Few data are available concerning the long-term prognosis of chronic liver disease associated with hepatitis C virus infection. This study examined the morbidity and survival of patients with compensated cirrhosis type C.


A cohort of 384 European cirrhotic patients was enrolled at seven tertiary referral hospitals and followed up for a mean period of 5 years. Inclusion criteria were biopsy-proven cirrhosis, abnormal serum aminotransferase levels, absence of complications of cirrhosis, and exclusion of hepatitis A and B viruses and of metabolic, toxic, or autoimmune liver diseases.

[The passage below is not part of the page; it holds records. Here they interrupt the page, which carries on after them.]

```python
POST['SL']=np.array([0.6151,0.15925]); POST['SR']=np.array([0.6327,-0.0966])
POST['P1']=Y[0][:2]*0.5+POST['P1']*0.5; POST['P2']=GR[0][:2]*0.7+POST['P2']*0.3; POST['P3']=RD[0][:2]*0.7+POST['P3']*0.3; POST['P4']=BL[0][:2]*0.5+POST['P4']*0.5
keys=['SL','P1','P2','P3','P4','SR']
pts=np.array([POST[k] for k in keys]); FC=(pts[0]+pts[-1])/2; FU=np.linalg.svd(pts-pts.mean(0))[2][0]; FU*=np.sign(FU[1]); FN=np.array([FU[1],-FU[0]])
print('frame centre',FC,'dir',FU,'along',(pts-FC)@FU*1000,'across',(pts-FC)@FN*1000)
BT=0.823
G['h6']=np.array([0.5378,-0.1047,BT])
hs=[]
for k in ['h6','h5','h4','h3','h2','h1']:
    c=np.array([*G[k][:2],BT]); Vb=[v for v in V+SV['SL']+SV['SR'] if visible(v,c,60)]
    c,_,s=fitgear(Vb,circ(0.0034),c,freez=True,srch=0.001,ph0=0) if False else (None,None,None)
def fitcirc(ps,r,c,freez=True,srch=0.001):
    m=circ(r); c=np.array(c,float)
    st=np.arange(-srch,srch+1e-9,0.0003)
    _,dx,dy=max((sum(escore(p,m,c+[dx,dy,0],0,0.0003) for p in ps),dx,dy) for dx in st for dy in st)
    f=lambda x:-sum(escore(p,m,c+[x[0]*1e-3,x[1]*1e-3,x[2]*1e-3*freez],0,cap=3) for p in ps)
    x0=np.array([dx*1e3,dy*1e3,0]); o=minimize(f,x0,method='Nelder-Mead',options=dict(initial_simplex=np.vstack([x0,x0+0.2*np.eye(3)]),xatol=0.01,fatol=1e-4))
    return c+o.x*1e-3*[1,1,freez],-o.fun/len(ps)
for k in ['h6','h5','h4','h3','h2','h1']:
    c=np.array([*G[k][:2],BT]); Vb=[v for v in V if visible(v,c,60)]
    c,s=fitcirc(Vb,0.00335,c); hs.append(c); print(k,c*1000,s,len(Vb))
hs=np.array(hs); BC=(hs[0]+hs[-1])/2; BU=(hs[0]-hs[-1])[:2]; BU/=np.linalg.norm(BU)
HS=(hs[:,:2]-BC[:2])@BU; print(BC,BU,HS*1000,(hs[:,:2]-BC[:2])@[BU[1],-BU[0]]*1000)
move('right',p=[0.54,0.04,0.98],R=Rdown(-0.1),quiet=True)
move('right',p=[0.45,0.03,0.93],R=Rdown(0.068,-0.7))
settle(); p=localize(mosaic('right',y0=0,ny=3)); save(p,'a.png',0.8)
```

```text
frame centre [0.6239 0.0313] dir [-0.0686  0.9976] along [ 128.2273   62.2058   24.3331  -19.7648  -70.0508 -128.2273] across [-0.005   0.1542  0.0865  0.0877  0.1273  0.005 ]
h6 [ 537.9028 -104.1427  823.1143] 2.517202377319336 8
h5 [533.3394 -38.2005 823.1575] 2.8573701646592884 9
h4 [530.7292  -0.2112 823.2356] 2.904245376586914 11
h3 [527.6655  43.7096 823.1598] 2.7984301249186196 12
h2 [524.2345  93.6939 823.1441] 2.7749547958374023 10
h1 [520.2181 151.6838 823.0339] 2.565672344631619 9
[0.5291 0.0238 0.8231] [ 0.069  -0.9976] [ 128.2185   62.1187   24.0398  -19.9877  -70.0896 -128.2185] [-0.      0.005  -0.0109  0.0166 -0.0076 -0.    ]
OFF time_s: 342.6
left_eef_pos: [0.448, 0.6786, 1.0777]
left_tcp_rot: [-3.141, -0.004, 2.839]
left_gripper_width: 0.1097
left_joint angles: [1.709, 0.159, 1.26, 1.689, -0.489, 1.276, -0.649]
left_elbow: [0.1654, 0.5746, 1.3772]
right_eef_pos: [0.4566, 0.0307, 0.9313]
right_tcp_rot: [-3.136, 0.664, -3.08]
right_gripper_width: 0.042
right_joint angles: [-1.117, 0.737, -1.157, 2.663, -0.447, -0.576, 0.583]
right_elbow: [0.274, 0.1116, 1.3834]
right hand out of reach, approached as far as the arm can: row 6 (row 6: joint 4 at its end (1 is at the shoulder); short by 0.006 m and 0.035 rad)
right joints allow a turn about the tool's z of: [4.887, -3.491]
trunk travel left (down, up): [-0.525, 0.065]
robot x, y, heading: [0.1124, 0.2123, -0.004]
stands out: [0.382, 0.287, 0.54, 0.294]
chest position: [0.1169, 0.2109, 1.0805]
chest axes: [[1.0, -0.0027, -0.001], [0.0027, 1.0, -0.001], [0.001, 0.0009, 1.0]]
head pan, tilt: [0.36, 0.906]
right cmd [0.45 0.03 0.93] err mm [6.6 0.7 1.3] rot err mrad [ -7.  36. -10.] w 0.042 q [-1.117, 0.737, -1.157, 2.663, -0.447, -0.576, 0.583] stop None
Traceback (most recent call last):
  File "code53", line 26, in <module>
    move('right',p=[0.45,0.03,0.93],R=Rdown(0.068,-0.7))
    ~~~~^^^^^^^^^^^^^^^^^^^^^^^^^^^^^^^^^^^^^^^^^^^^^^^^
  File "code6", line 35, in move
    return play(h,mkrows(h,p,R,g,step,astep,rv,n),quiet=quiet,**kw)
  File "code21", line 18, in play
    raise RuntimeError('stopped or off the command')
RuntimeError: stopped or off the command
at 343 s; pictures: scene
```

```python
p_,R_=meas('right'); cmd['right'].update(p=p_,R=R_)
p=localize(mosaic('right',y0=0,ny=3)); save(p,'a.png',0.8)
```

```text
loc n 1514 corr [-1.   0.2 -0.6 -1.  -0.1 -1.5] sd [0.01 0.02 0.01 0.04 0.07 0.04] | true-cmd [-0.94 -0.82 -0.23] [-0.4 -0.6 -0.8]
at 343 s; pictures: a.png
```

Antibodies against hepatitis C virus were positive in 98% of 361 patients tested. The 5-year risk of hepatocellular carcinoma was 7% and that of decompensation was 18%. Death occurred in 51 patients (13%), with 70% dying of liver disease. Survival probability was 91% and 79% at 5 and 10 years, respectively. Two hundred five patients (53%) were treated with interferon alfa. After adjustment for clinical and serological differences at baseline between patients treated or not treated with interferon, the 5-year estimated survival probability was 96% and 95% for treated and untreated patients, respectively.


In this cohort of patients, life expectancy is relatively long, in agreement with the morbidity data showing a slowly progressive disease.